The Pirates gave the lead back, but eventually recaptured it. They won their seventh game in a row, 7-5, against the St. Louis Cardinals at Busch Stadium Wednesday, and the past six of those victories were in come-from-behind fashion.

Jonathan Broxton took over in the top of the seventh and walked Freese with one out. Andrew McCutchen' single put runners on the corners. Jung Ho Kang doubled, both runners scored and a one-run deficit became a one-run lead. Josh Harrison's grounder allowed Kang to score.

Kang continues to play as Chicago police investigate allegations of sexual assault against him when the Pirates visited the Cubs in June. He has not been charged.

Aledmys Diaz's solo home run in the third inning tied the game. Nine Cardinals batters came to the plate in the four-run fourth.

Stephen Piscotty singled. So did Randal Grichuk, Jedd Gyorko and Greg Garcia. With one run already in, Jaime Garcia's sacrifice fly brought home another and Kolten Wong came to the plate with runners on second and third and two outs.

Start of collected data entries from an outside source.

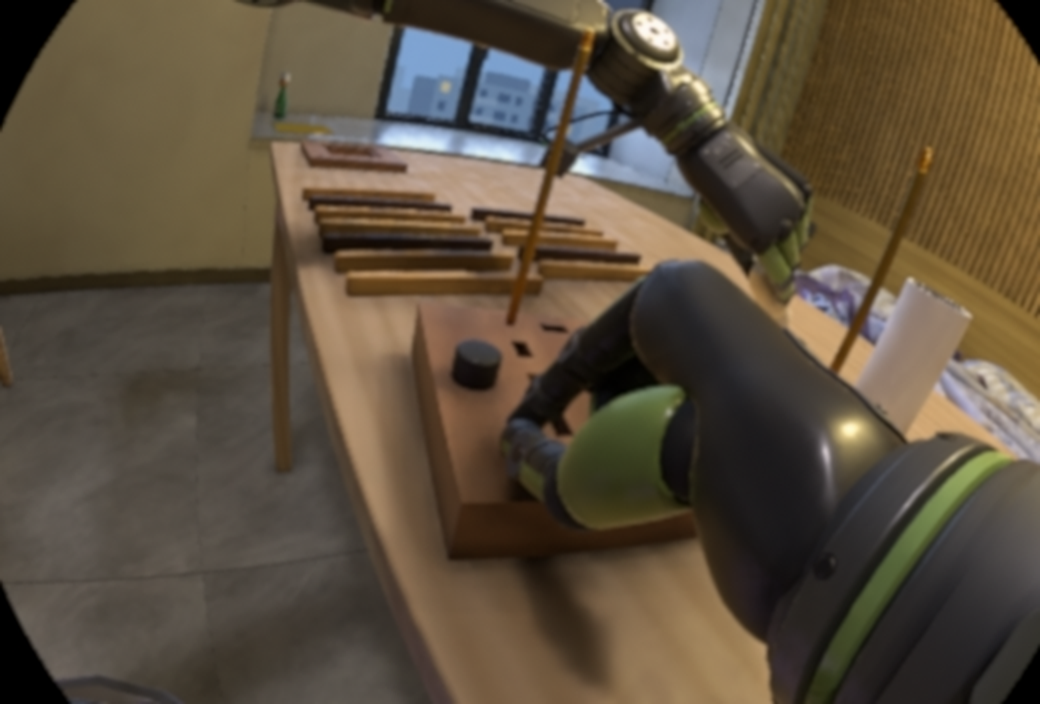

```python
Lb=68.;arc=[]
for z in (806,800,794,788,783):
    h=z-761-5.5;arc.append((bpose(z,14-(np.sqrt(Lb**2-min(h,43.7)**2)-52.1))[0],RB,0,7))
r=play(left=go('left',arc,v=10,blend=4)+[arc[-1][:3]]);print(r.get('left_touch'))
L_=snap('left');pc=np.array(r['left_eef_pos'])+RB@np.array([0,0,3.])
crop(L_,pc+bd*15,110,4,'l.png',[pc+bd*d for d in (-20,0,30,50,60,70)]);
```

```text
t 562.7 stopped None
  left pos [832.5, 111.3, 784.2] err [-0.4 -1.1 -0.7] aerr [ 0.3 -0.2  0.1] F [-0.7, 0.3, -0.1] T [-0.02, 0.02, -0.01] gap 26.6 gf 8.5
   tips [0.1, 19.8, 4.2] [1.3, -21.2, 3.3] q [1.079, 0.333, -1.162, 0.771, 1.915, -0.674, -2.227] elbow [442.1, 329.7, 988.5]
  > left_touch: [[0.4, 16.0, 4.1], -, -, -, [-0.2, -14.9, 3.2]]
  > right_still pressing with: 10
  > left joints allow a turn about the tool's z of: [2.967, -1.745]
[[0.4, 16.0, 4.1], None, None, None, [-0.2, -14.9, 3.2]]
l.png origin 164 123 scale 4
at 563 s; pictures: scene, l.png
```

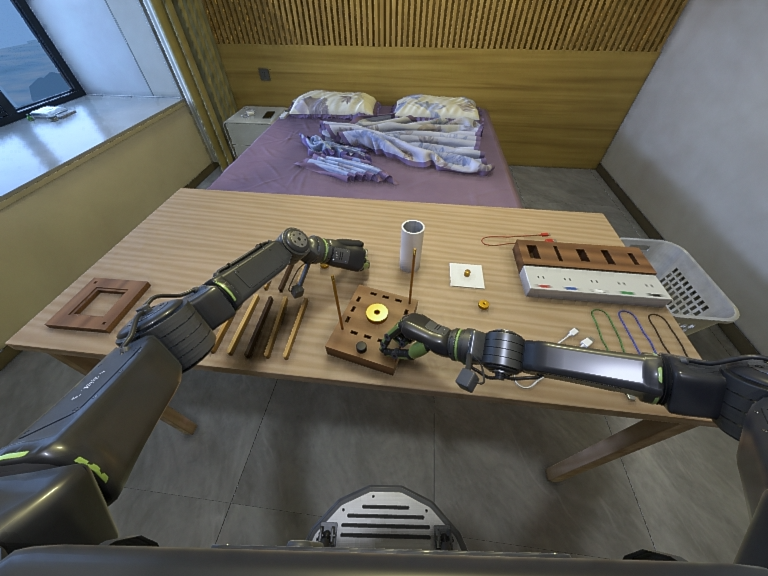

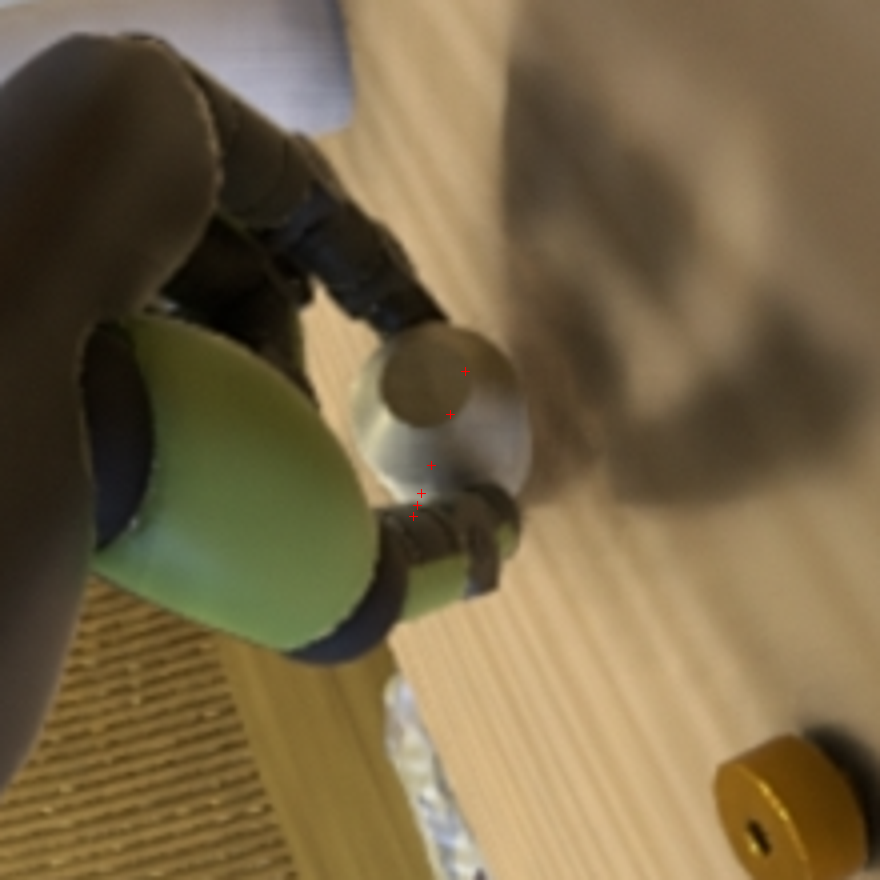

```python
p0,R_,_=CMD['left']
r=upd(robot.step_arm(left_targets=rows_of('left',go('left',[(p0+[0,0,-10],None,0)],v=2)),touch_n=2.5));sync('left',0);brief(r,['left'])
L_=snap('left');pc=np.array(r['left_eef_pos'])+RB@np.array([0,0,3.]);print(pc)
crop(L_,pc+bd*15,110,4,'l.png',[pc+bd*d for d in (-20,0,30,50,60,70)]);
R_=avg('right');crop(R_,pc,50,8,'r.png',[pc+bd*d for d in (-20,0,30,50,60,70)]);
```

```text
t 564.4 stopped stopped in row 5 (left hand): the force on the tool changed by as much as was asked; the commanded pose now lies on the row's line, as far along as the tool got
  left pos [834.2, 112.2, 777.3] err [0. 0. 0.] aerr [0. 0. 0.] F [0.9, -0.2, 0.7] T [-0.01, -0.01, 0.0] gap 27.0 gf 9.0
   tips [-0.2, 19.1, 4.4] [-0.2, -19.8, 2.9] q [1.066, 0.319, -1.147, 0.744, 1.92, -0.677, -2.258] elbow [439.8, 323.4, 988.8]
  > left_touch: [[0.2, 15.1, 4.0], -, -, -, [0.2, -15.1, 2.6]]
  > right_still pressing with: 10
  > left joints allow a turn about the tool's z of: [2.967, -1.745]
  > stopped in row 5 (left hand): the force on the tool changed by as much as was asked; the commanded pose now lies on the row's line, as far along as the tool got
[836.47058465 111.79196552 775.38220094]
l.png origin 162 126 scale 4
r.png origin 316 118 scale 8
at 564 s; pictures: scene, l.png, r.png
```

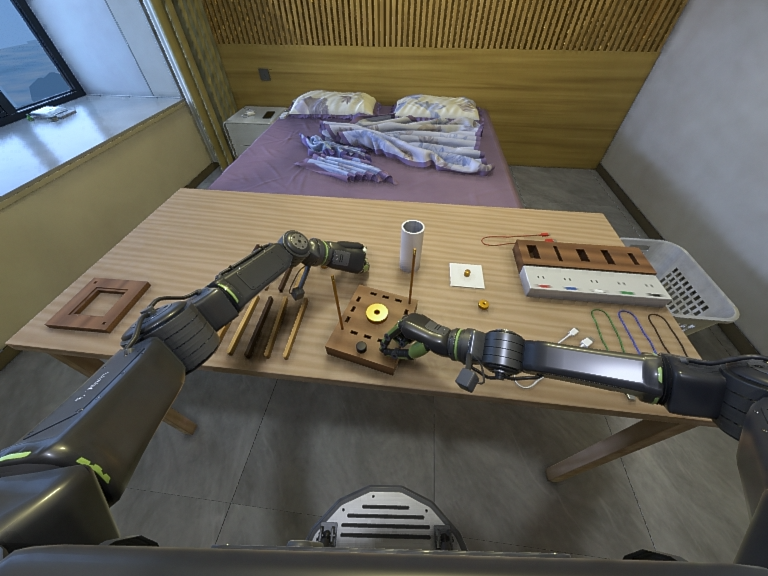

Wong entered the game in the third inning in the middle of a plate appearance after Matt Carpenter injured his oblique. In the fourth, Wong bunted to the right side of the infield. First-base umpire Dan Iassogna originally ruled Wong out, ending the inning, but the Cardinals challenged. A replay review overturned the call and a run scored. Diaz's third hit of the night drove in the final run of the inning.

Jeff Locke allowed eight hits and five runs in four innings, and the bullpen pitched five scoreless innings.

Jaime Garcia surrendered two home runs on the first pitch of the at-bat, to Freese in the first inning and Sean Rodriguez, starting in right field in place of Gregory Polanco against the left-handed Garcia, in the fifth. Garcia ended his night by walking the first two batters he faced in the sixth inning.

Harrison and Rodriguez hit RBI singles, bringing the Pirates within a run, and manager Clint Hurdle went to his bench. He pinch-hit Polanco for Erik Kratz, leaving him only one catcher, and also used Matt Joyce, but Polanco popped out and Joyce struck out looking.